This week’s talks between the Straits Exchange Foundation and China’s Association for Relations across the Taiwan Strait are aimed at building trust following decades of angry rhetoric and military tensions that made their relationship one of the world’s potential flash points.
The four days of meetings in Beijing starting on Thursday will be the first direct dialogue between the sides in more than a decade and have come about following a dramatic rapprochement between the long-time rivals in recent months.
Establishing permanent direct flights between China and Taiwan and allowing more Chinese tourists to visit Taiwan will be the main topics on the agenda.
Analysts from China and Taiwan agreed, however, that with mutual distrust and suspicion so entrenched, this week’s events are only the first step in a very long march towards a permanent thaw in ties.
“The upcoming talks are very symbolic. They signal there is an amicable atmosphere. It is quite positive,” said George Tsai (蔡瑋), a political science professor at Chinese Culture University in Taipei. “But we should be realistic.
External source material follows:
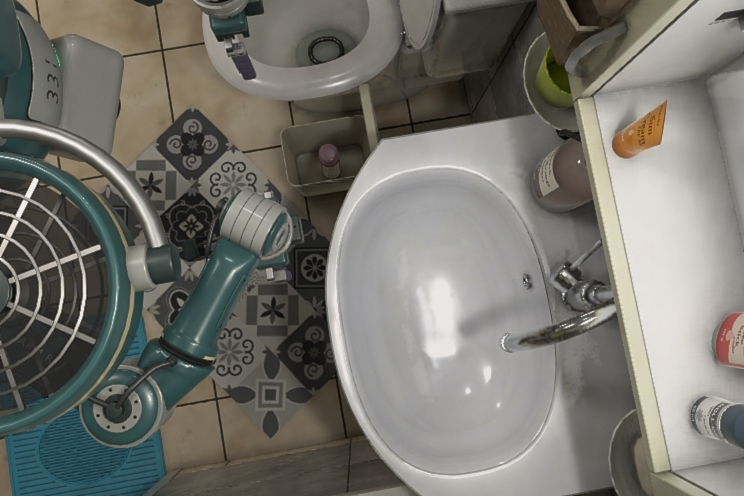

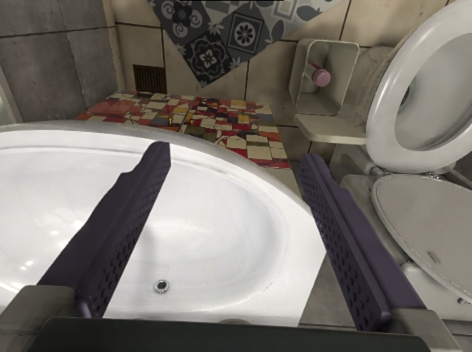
We should not have any illusions [about the difficulties ahead].”
Although the negotiations will resume, they will still only be held between semi-official bodies, as there are no direct government-to-government relations.
The decision to focus on tourism and direct travel was made deliberately, analysts said.
Both sides made it clear that more difficult topics, such as political issues and China’s military build-up, would be kept off the negotiating table as they sought to lay the difficult foundations for greater trust and understanding.
“The conditions for talks on political issues are not ready yet,” said Li Peng (李鵬), the deputy director of the Taiwan Research Institute at China’s Xiamen University. “The upcoming talks will follow the principle of easy tasks first, difficult tasks later, so that means economic issues first, political issues later.”
Since the Chinese Nationalist Party returned to power last month, President Ma Ying-jeou (馬英九) has taken a conciliatory approach to China. Ma has pledged to deepen economic links between the two sides and vowed not to enter an arms race with China.
Minister of Foreign Affairs Francisco Ou (歐鴻鍊) also said the nation would no longer try to lure allies away from recognizing China, as it hopes to reach a truce with Beijing over international space.
Amid this backdrop, Chinese President Hu Jintao (胡錦濤) late last month met KMT Chairman Wu Poh-hsiung (吳伯雄) in Beijing — the highest-level contact between the two sides since the Chinese Civil War — and agreed to resume the talks.